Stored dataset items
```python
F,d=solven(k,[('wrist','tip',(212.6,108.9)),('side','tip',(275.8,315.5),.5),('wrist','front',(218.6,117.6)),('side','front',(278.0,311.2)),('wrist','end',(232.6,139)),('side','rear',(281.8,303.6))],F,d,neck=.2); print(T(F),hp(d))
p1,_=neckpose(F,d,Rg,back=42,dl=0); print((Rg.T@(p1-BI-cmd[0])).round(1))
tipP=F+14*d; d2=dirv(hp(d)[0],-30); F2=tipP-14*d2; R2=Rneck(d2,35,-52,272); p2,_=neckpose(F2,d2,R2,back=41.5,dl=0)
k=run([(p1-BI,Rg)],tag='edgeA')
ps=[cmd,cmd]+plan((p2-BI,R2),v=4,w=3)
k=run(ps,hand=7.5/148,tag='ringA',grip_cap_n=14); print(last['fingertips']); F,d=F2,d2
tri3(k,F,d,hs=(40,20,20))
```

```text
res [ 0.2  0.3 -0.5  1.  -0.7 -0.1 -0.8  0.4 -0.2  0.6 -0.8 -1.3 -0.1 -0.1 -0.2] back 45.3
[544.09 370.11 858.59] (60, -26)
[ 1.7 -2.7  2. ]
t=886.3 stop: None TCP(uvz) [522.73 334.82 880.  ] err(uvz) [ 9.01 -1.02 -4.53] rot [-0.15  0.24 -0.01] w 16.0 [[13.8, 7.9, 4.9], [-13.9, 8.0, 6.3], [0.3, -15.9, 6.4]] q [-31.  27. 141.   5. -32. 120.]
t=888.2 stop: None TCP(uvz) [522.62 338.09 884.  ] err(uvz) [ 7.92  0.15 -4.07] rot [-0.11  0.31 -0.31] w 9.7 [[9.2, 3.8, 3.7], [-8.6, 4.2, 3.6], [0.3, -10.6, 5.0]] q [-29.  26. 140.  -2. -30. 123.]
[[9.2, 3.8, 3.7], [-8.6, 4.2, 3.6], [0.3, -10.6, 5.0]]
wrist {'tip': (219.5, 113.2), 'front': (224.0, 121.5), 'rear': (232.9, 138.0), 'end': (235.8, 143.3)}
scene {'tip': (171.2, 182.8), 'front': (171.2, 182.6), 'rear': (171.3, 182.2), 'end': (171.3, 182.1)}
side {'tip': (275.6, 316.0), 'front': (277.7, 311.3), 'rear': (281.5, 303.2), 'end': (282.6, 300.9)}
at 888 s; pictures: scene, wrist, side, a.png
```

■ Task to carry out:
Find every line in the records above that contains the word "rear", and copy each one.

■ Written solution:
F,d=solven(k,[('wrist','tip',(212.6,108.9)),('side','tip',(275.8,315.5),.5),('wrist','front',(218.6,117.6)),('side','front',(278.0,311.2)),('wrist','end',(232.6,139)),('side','rear',(281.8,303.6))],F,d,neck=.2); print(T(F),hp(d))
wrist {'tip': (219.5, 113.2), 'front': (224.0, 121.5), 'rear': (232.9, 138.0), 'end': (235.8, 143.3)}
scene {'tip': (171.2, 182.8), 'front': (171.2, 182.6), 'rear': (171.3, 182.2), 'end': (171.3, 182.1)}
side {'tip': (275.6, 316.0), 'front': (277.7, 311.3), 'rear': (281.5, 303.2), 'end': (282.6, 300.9)}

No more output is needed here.